Of all the lousy forms of pseudoscience, argument by assertion, and plain old prejudice used to justify discrimination against gay people, this has got to be the worst.
(Satinover is up to his neck in the "ex-gay" movement. He also wrote Cracking the Bible Code, which some might find relevant in assessing his scientific credibility:
)Tac, what do you think about the asylum law question?
Posted by: Katherine | March 31, 2005 at 03:57 PM
Oh no! If we allow gay marriage, our society will soon be in as poor shape as...as...as...the Netherlands! The horror.......the horror...
What a howl. I'm sticking around for this one because I figure pretty soon Fritz or someone is going to bust out singing, "Every sperm is sacred....".
Posted by: felixrayman | March 31, 2005 at 03:58 PM
homosexual men are significantly more likely—some researchers would say, much more likely—than heterosexual men to have been sexually abused or exploited as children and adolescents.
OK, any more nonsense like that and I'm cutting you off.

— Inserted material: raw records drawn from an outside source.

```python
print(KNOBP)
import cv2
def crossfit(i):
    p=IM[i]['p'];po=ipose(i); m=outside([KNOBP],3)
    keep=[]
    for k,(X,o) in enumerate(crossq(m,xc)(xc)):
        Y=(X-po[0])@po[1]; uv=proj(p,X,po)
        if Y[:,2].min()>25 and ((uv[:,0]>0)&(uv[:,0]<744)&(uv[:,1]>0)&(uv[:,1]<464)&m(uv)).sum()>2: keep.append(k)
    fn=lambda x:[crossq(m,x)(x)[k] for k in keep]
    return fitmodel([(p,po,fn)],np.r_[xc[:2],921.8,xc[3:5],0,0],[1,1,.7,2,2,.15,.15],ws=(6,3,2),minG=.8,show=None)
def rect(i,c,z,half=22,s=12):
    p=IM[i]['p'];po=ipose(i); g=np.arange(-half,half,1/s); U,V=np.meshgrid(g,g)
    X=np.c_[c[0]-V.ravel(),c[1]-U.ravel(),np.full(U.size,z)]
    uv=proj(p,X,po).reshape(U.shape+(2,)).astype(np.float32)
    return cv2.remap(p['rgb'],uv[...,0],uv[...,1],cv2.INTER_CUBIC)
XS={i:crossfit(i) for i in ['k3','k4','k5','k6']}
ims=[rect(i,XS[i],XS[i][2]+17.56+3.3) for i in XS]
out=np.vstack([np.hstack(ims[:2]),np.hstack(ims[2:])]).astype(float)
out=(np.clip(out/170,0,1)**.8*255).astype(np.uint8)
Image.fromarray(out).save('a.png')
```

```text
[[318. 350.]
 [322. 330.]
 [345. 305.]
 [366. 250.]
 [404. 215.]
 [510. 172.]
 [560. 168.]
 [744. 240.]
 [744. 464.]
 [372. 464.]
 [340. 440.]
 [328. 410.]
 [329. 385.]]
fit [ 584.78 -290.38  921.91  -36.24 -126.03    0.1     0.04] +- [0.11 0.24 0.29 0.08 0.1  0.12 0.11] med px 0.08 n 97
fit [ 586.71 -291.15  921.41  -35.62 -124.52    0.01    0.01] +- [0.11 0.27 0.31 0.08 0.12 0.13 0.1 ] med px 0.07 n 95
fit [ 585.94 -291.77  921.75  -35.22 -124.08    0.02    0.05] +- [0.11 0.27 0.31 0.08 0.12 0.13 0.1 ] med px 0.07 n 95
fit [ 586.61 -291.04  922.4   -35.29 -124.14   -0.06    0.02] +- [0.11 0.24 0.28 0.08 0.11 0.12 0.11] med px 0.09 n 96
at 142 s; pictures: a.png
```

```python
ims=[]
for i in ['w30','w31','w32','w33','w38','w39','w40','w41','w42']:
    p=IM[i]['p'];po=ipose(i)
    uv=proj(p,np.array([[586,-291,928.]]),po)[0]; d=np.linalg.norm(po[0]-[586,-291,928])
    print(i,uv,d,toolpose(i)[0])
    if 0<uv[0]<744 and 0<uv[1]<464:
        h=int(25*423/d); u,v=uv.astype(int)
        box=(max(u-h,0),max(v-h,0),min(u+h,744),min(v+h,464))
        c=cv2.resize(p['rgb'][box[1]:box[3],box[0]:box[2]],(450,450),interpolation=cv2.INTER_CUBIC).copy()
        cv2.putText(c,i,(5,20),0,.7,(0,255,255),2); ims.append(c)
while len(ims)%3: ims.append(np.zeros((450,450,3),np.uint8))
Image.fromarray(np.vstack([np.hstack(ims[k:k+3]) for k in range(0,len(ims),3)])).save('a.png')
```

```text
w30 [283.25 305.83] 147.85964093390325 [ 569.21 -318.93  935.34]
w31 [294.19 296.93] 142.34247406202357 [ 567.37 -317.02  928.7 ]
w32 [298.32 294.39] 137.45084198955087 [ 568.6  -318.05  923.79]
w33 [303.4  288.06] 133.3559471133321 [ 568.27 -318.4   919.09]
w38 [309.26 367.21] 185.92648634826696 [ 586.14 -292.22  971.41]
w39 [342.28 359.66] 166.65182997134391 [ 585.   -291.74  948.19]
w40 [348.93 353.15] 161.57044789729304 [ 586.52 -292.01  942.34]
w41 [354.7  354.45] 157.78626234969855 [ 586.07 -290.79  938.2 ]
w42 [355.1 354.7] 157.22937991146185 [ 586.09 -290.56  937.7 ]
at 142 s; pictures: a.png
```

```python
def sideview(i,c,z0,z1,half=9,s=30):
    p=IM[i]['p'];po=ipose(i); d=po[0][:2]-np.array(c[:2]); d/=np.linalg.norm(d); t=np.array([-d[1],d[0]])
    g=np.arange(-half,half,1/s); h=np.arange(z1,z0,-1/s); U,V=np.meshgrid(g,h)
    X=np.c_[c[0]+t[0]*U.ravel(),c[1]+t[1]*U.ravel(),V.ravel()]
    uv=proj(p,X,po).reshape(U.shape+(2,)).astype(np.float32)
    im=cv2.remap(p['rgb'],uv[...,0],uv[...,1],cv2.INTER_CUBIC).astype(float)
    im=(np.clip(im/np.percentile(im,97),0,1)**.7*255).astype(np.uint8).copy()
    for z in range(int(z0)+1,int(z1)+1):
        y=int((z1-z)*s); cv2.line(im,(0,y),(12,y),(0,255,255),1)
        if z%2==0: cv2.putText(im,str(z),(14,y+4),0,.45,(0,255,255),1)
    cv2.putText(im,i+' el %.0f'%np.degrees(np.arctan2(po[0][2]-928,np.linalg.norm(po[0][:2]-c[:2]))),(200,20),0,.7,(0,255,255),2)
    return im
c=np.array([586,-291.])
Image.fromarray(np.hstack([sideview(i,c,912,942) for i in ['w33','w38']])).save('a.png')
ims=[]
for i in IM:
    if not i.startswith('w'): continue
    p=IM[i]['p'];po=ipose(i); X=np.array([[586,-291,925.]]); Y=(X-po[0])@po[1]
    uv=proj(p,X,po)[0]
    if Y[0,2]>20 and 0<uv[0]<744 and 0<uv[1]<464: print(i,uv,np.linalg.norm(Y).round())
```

This has left moonbat territory and entered tin-foil-hat land. Bring it down a notch Fitz.
Posted by: Edward | March 31, 2005 at 03:59 PM
Tac, what do you think about the asylum law question?
I haven't paid enough attention to it to have anything informed to say. I suppose as a rule of thumb, if sending someone back to X-istan is going to demonstrably result in his death or mutilation, we probably ought not do it.